“Na minha opinião, todo mundo tem seu milagre. Por exemplo, muito provavelmente eu nunca vou ser atingido por um raio, nem ganhar um Prêmio Nobel, nem ter um câncer terminal de ouvido. Mas, se você levar em conta todos os eventos improváveis, é possível que pelo menos um deles vá acontecer a cada um de nós. Eu poderia ter presenciado uma chuva de sapos. Poderia ter me casado com a Rainha da Inglaterra ou sobrevivido meses à deriva no mar. Mas meu milagre foi o seguinte: de todas as casas em todos os condados da Flórida, eu era vizinho de Margo Roth Spiegelman”.
O norte-americano John Green parece gostar de esquadrinhar os meandros das variadas perspectivas que a juventude pode proporcionar. Em A Culpa é das Estrelas, o mote de Hazel Grace, de certo modo, é a incerteza da vida, o que a compele a traçar um rumo e aproveitar o tempo que lhe foi concebido. Em Cidades de Papel, embora o protagonista não seja portador de câncer, ele também precisa de uma razão que o faça sair da mesmice.
Quentin Jacobsen é um adolescente que está no último ano do Ensino Médio.

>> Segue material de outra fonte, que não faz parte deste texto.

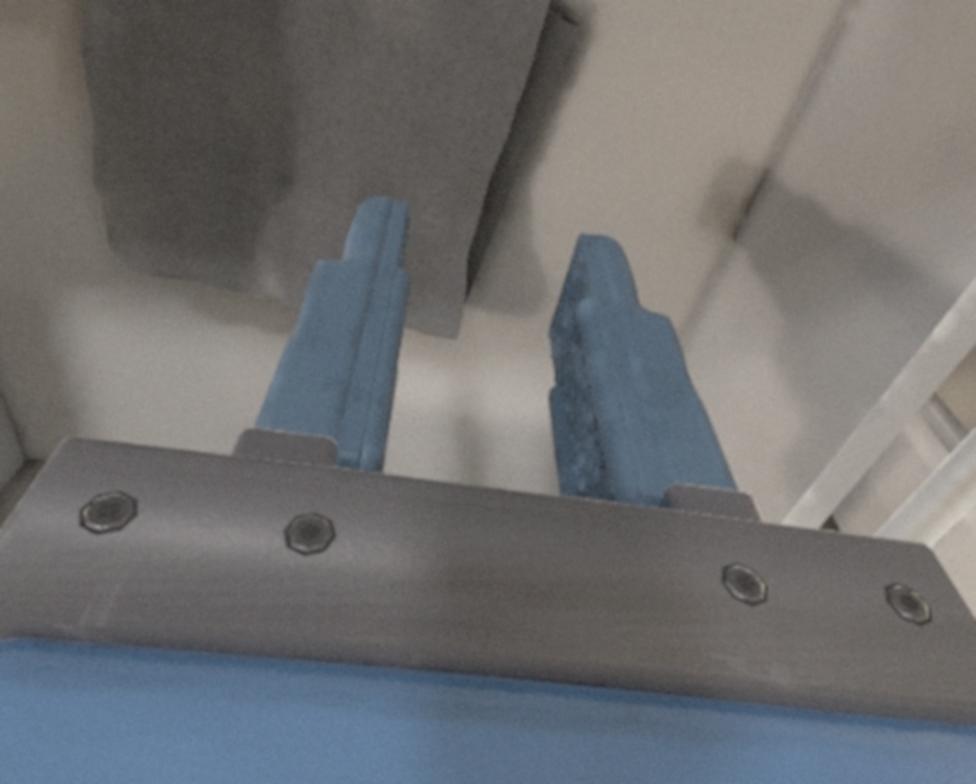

Diferente dos melhores amigos, Radar e Ben, ele está pouco se importando com o baile de formatura e recentemente saiu de um relacionamento. Mas ele sente uma paixão platônica por sua vizinha, Margo Roth Spiegelman, desde que ambos tinham dez anos e encontraram um cadáver no parque.
Inesperadamente, quase nas vésperas do fim das aulas, Margo aparece na janela do quarto de Q e o convida para uma jornada noturna, repleta de planos de vingança e subversão. É durante este passeio nada convencional que Margo explica o termo “cidades de papel”, referindo-se a pessoas vazias, sem caráter e que se rendem facilmente aos padrões sociais.
Quentin tem a certeza de que essa foi a melhor noite da sua vida e imaginou que sua rotina na escola mudaria consideravelmente. Porém, no dia seguinte, Margo desaparece e desta vez seus pais não fazem ideia da onde ela possa estar. E é aí que Q encontra seu mote: Margo deixou pistas para ele. Sendo assim, o garoto, com a ajuda de seus amigos, segue as pistas na esperança de encontrar sua vizinha antes que ela faça alguma bobagem.
O realismo, novamente, é o elemento primordial na narrativa de Green. Se em A Culpa é das Estrelas temos a morte como uma ceifadora implacável, cercando o cotidiano dos personagens, aqui temos o olhar ingênuo – e até egocêntrico – de um adolescente a respeito de muitas coisas, em especial na maneira como enxerga as pessoas; esse olhar vai ficando mais maduro à medida que a fase adulta se aproxima e a imagem ideal da sua amada vai se desconstruindo.
John Green utiliza Cidades de Papel para uma bela lição de moral, em que é preciso despertar para se autoavaliar e descobrir se o material do qual somos feitos é papel ou não. As conclusões que Quentin adquire ao final servem para qualquer faixa etária, pois todos, em algum momento, precisam de um estopim para perceber a importância do outro e sentir que o medo de sofrer é uma característica comum. Os fios se entrelaçam e se rompem, as raízes se aprofundam e morrem, o papel voa e segue na direção que o vento soprar. É o milagre da vida.